US Coast Guard Rescues 2 Survivors After Plane Crashes Off Alaska

Lorenz Duchamps
By Lorenz Duchamps
July 7, 2022USshare
US Coast Guard Rescues 2 Survivors After Plane Crashes Off Alaska
U.S. Coast Guard crew members in a MH 65 Dolphin helicopter participate in a training exercise on June 9, 2022. (Joe Raedle/Getty Images)

The U.S. Coast Guard rescued two people in Alaska after their plane crashed this week off Montague Island, the maritime search and rescue agency announced.

Watchstanders of the USCG Sector Anchorage received a report on July 5 at about 4:15 p.m. from a friend of the pilot that a P-18 Super Cub aircraft with two people aboard crashed just above the high tide line near Montague Island in the Gulf of Alaska.

The USCG deployed an MH-65 Dolphin helicopter crew from the Kodiak air station in Alaska and arrived at the scene just after 6:45 p.m., officials said.

Upon arrival, first responders found the two survivors and transported them to Cordova for treatment. The duo is reportedly in stable condition and no major injuries were announced.

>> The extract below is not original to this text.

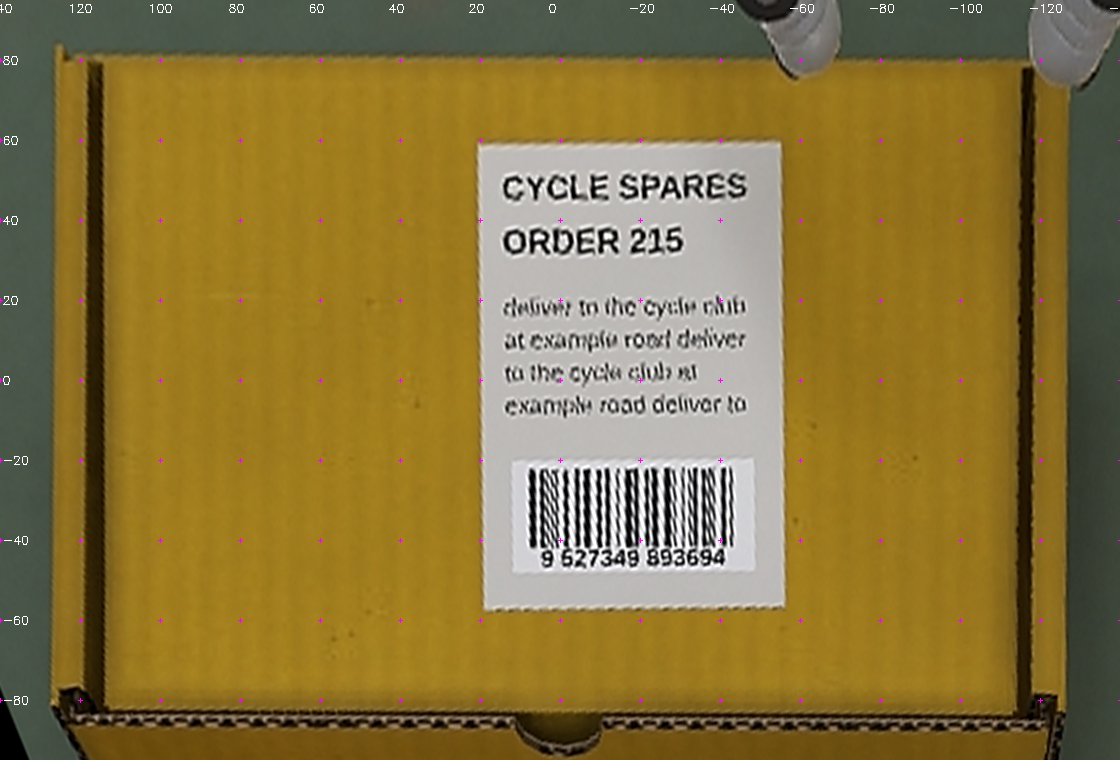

“The quick response by the aircrew in Cordova helped these two get the help they needed,” Katie Brown, the command duty officer of the Anchorage station, said in a statement.

“It’s incredible these two people made it out okay, and the fact that they had communication equipment readily available really aided in our response time,” she added.

The USCG said the two survivors communicated with the satellite communication device InReach, a two-way satellite communicator that works where cell phones don’t by using the Iridium satellite network.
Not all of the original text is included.